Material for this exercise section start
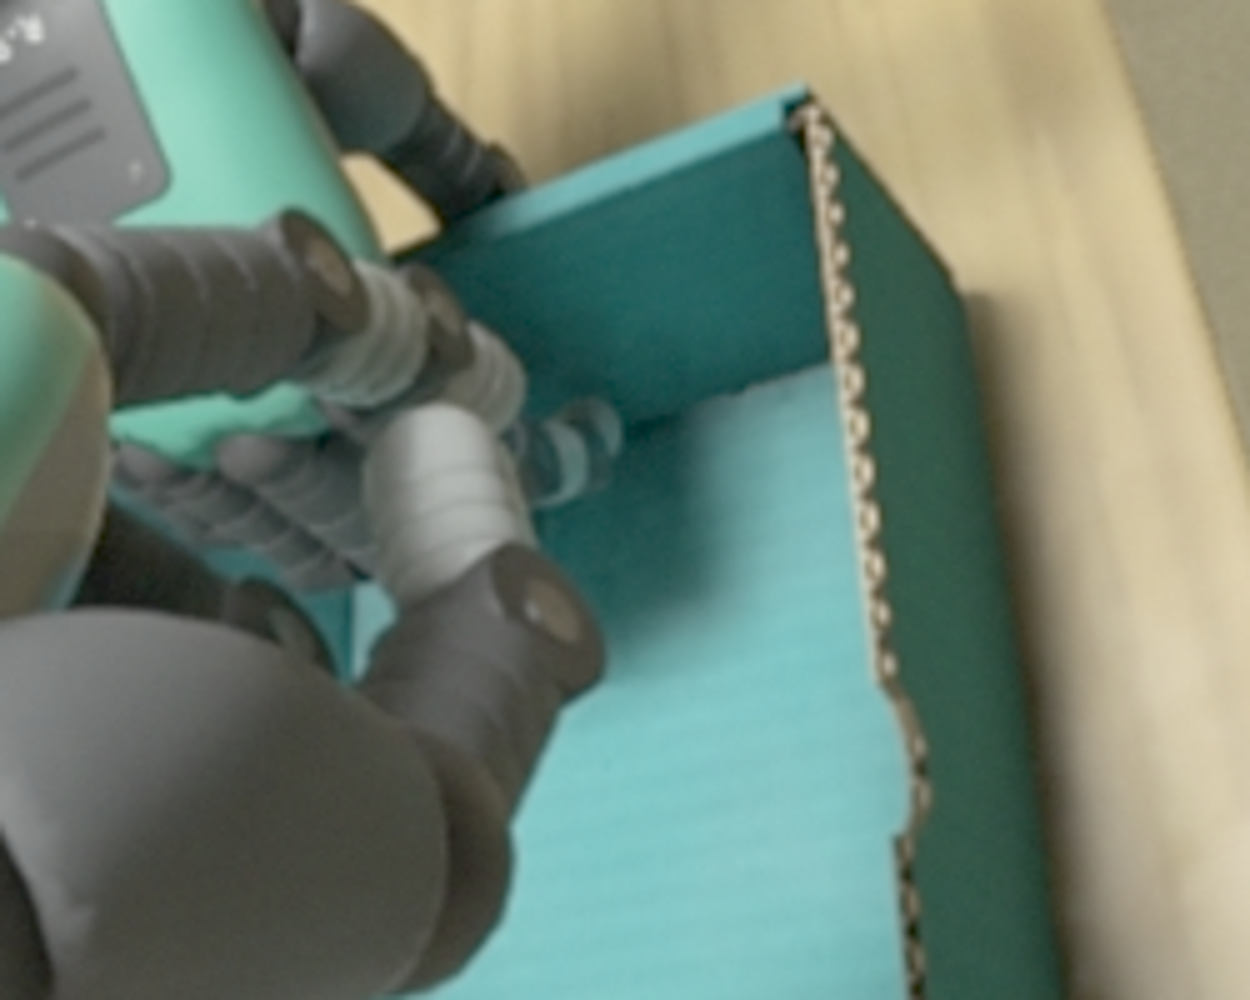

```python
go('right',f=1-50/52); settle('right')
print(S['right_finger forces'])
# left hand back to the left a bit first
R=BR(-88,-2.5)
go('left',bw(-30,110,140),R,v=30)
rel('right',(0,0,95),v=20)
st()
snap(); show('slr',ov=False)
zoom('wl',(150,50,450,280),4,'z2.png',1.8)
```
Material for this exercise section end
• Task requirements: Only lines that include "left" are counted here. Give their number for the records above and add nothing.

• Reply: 2